Antes de Renée, Darci Shaw, que faz a Judy garota. Começa no set de um filme que virou cult, O Mágico de Oz. Uma conversa entre o poderoso Louis B. Mayer e Judy. O dono do estúdio, a Metro, marca do leão, explica à garota porque ela foi escolhida para fazer Dorothy. É uma conversa esquisita. Ele a pressiona – hoje se diria que assedia, até abusa. Ela quer ser alguém, ou ninguém? Para ser alguém, Judy submete-se à ditadura do estúdio, que controla sua vida pessoal – o namorico com o também jovem Mickey Rooney – e se entrega a um regime intensivo. Pílulas para tudo. Dormir, ficar de pé, controlar a alimentação, a ansiedade etc.

O resultado é essa criatura ambivalente retratada no longa de Rupert Goold. Ele é mais conhecido como diretor de teatro na Inglaterra. Cria esse retrato da grande artista devastada emocionalmente, e dependente das pílulas. Só para lembrar, O Mágico de Oz foi um dos filmes que esculpiram, no imaginário do norte-americano médio, um dos grandes, senão o maior tema do cinema dos EUA – o retorno ao lar. Justamente um lar é o que Judy não tem, e não consegue oferecer aos filhos. O filme a surpreende nesse momento decisivo – uma turnê em Londres pode lhe garantir o dinheiro de que necessita. Mas têm os problemas de sempre – a instabilidade emocional, o manager errado. O filme traça um quadro pesado. Judy, privada do amor de Rooney, tiranizada por Mayer, vai de desastre em desastre nas escolhas amorosas.

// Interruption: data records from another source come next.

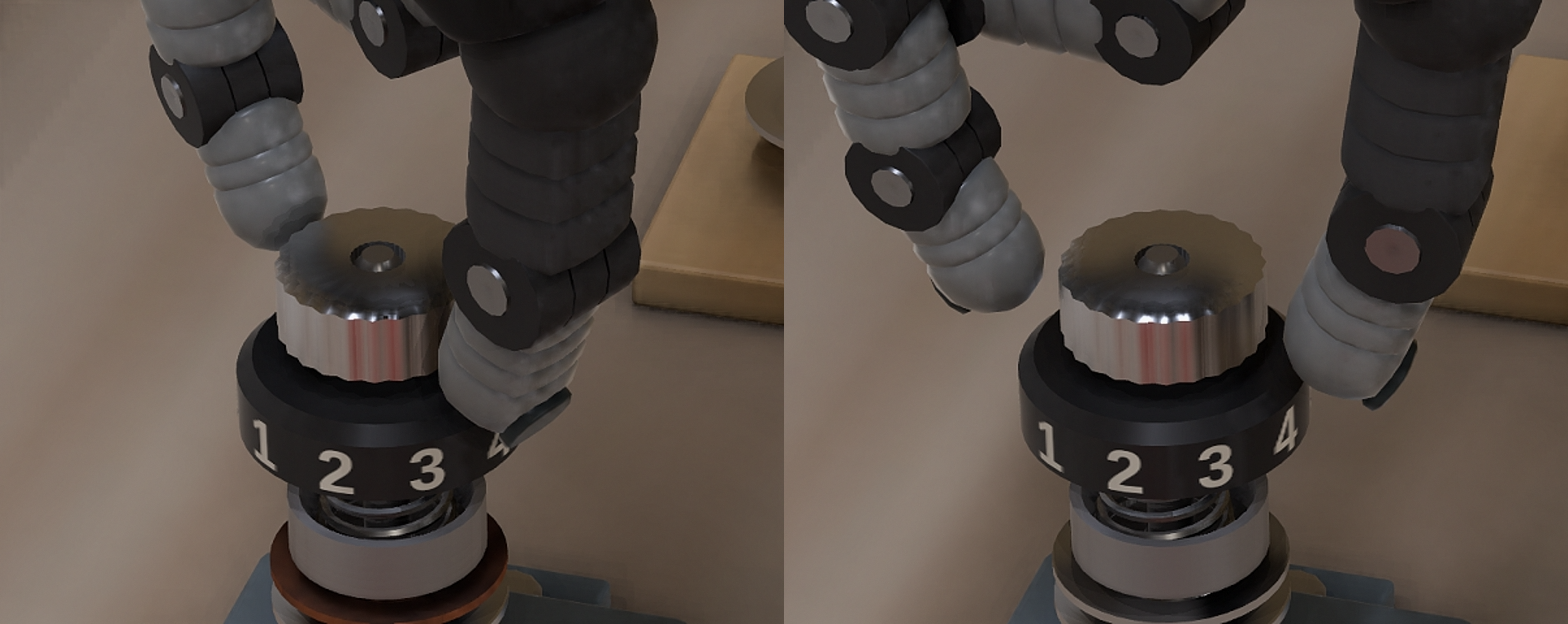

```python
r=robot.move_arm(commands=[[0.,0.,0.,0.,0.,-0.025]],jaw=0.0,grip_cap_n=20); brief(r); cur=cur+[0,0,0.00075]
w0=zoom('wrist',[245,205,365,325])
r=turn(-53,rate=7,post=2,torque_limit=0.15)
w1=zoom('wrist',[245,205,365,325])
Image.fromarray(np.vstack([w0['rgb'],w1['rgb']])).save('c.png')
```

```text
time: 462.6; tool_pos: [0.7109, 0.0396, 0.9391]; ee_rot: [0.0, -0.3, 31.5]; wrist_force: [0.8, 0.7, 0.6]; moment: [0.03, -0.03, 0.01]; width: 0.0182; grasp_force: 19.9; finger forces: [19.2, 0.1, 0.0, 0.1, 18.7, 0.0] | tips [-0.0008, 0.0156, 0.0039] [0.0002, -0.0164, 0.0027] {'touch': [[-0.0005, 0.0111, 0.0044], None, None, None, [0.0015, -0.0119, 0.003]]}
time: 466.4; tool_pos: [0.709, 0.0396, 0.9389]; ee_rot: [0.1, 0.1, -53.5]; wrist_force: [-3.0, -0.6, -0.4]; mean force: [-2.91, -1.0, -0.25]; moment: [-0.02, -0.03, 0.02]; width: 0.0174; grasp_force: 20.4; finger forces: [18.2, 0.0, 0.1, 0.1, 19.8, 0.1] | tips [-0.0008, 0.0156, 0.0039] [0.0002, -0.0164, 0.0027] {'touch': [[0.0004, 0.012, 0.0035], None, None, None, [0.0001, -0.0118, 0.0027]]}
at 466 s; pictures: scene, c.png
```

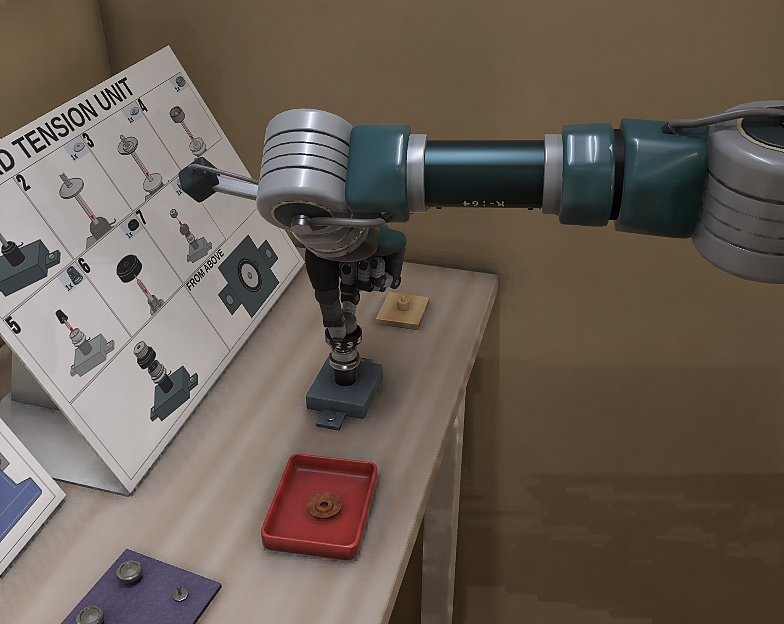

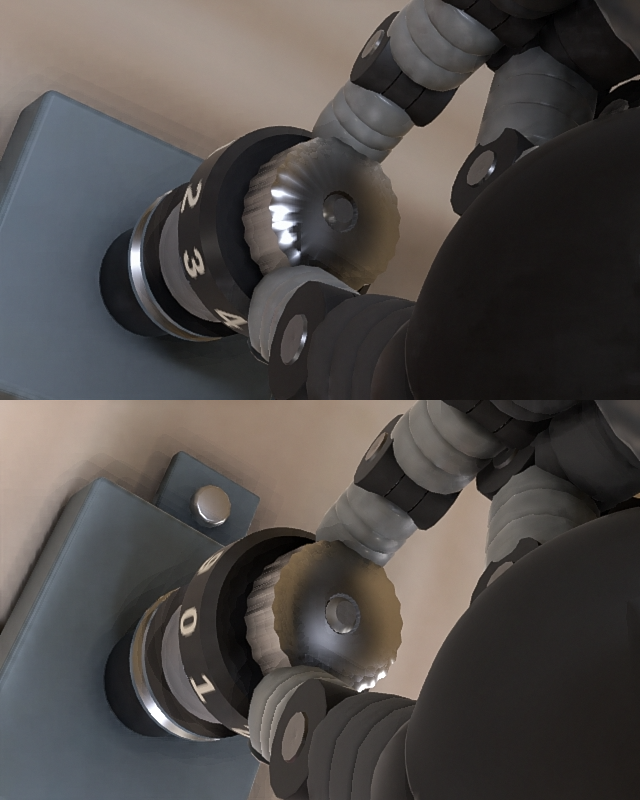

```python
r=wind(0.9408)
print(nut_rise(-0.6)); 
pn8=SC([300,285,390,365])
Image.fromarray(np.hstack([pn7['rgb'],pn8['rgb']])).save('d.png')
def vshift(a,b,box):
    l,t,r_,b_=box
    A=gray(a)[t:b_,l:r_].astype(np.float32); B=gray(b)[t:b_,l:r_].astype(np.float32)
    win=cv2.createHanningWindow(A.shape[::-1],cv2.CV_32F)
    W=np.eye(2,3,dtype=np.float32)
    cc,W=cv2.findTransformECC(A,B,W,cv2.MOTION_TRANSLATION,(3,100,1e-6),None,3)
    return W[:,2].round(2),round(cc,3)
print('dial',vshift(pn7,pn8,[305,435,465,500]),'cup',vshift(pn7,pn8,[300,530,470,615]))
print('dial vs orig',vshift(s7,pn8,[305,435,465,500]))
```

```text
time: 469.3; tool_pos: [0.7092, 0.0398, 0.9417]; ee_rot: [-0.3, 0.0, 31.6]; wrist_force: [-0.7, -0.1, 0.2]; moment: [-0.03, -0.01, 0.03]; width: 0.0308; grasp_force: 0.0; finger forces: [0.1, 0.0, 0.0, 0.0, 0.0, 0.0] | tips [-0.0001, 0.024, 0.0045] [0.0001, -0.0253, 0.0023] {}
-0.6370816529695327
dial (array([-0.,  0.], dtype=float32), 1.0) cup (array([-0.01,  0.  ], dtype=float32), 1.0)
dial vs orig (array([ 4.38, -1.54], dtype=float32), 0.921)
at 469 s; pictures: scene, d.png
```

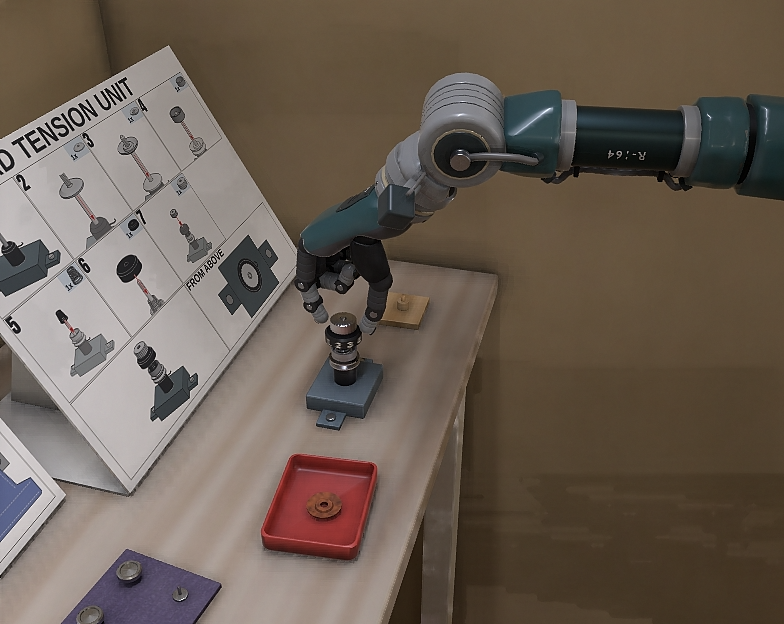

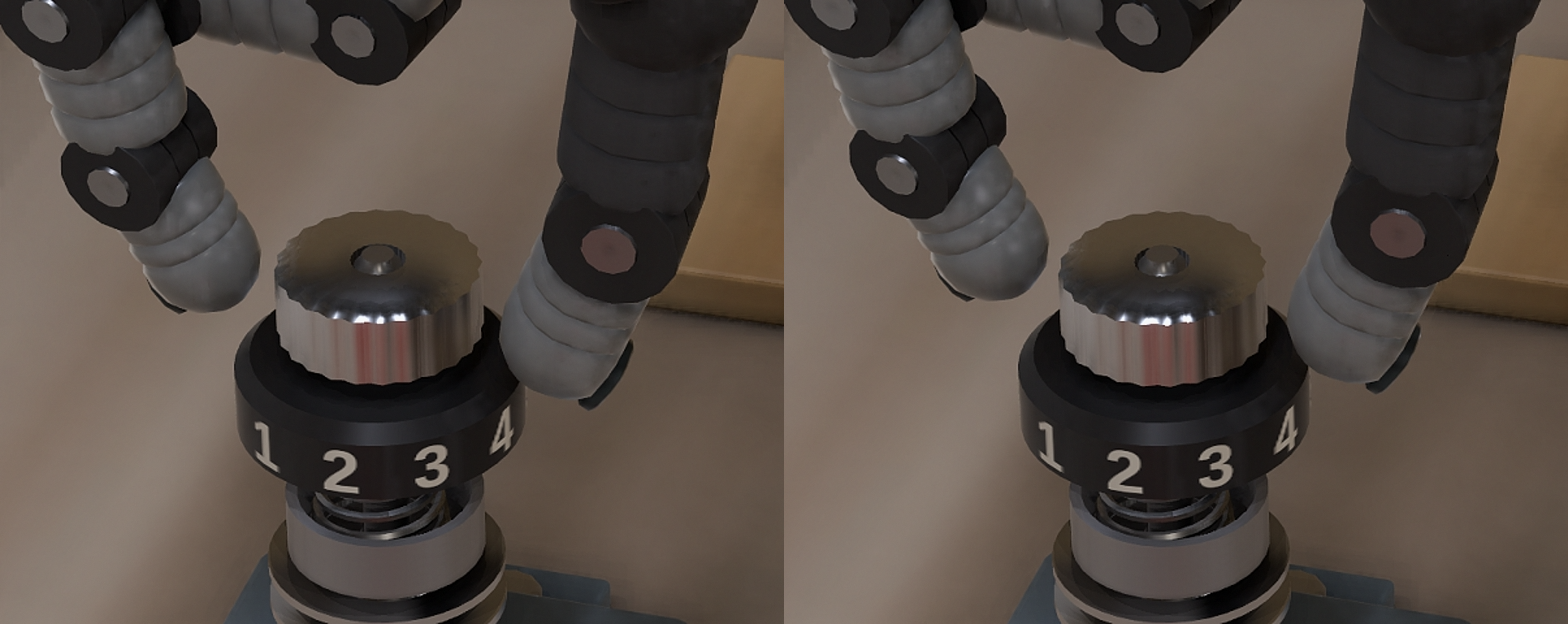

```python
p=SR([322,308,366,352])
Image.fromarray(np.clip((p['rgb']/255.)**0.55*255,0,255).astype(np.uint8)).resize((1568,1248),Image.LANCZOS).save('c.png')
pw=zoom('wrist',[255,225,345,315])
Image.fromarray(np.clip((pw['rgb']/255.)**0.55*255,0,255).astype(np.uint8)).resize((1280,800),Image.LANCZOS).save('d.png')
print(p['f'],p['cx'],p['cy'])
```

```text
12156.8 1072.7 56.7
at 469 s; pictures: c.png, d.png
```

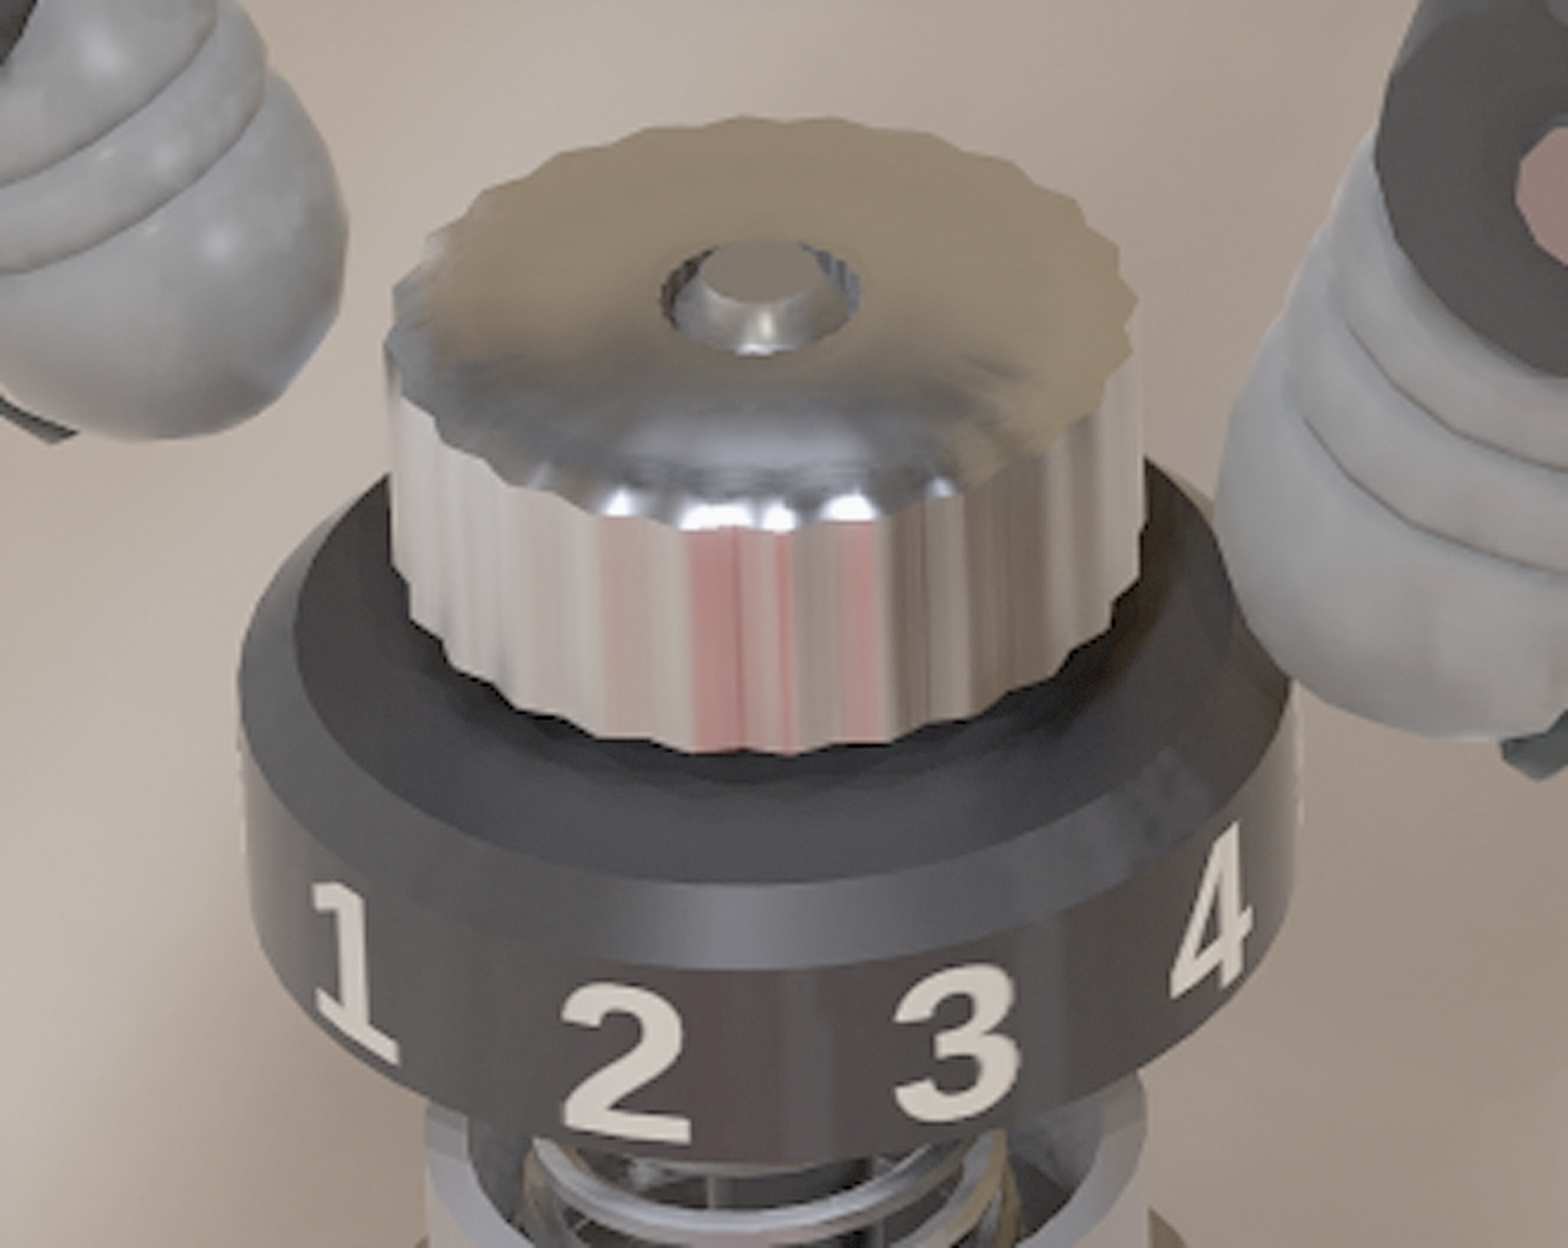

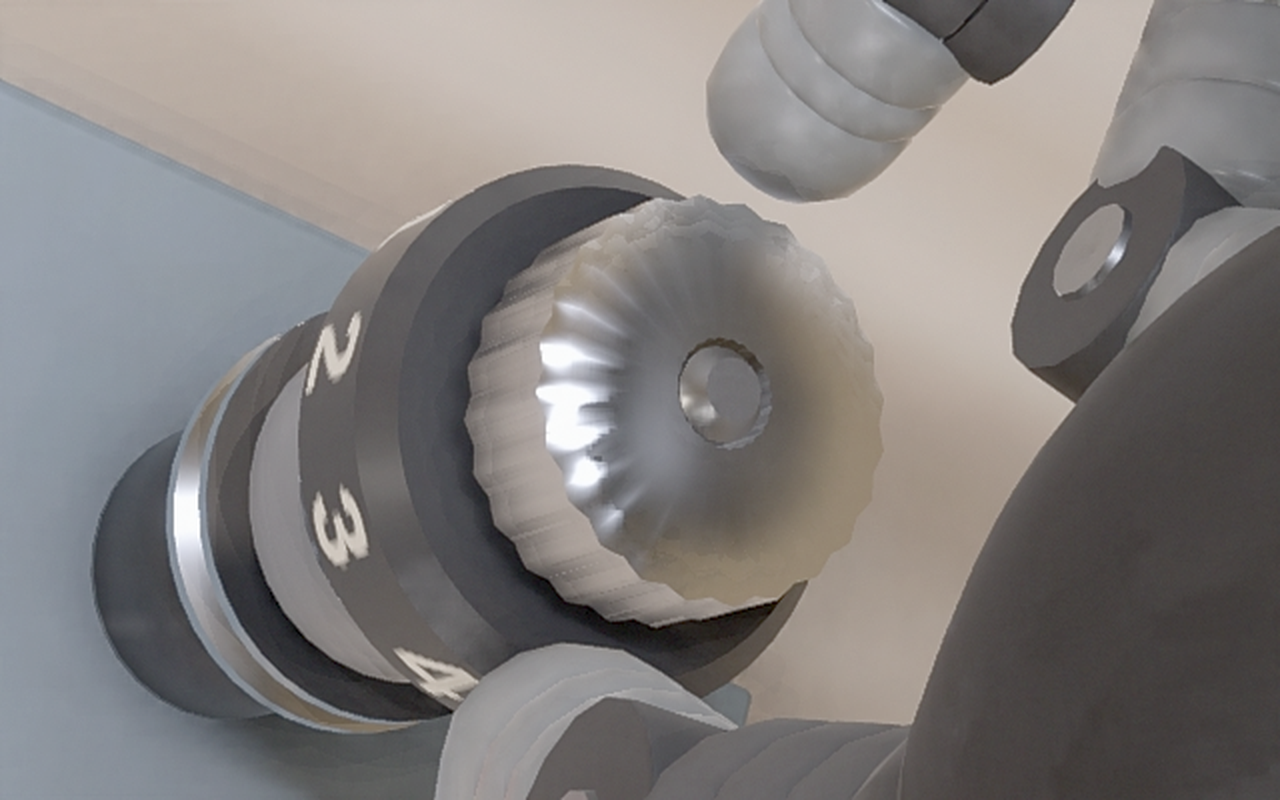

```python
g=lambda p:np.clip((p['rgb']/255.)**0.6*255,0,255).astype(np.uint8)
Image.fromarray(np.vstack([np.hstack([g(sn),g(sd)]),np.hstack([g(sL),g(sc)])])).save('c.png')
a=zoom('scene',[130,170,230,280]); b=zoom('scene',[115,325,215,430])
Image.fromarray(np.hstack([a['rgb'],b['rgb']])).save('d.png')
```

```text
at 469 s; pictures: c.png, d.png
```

A temporada em Londres evoca curiosamente um de seus últimos filmes. O título poderia resumir a vida e obra da estrela. Na Glória, a Amargura, I Could Go on Singing no original, de 1963. Na época, não se percebia quão autobiográfico era. Uma grande cantora volta a Londres para tentar recuperar a guarda dos filhos, que vivem com o pai. Ronald Neame dirige, Dirk Bogarde faz o ex-marido. Judy canta divinamente, mas sua vida, e as emoções, estão destroçadas. Nesse quadro, tanto na ficção como na realidade, o arco-íris virou mais que símbolo. Metáfora. Terá sido por cantar Over the Rainbow que ela virou ícone gay? O pai, informa o diálogo, era homossexual. Um dos maridos, o cineasta Vincente Minnelli, senão era gay, era bissexual. O que sobra em Judy é o carinho dos fãs. Do par gay, em cuja casa ela passa um raro momento de ternura, e Goold ecoa o clássico Meu Passado Me Condena/Victim, de Basil Dearden, com Dirk Bogarde. Durante todo o filme a questão é – Judy vai cantar Over the Rainbow? Veja, é emocionante. As informações são do jornal O Estado de S. Paulo.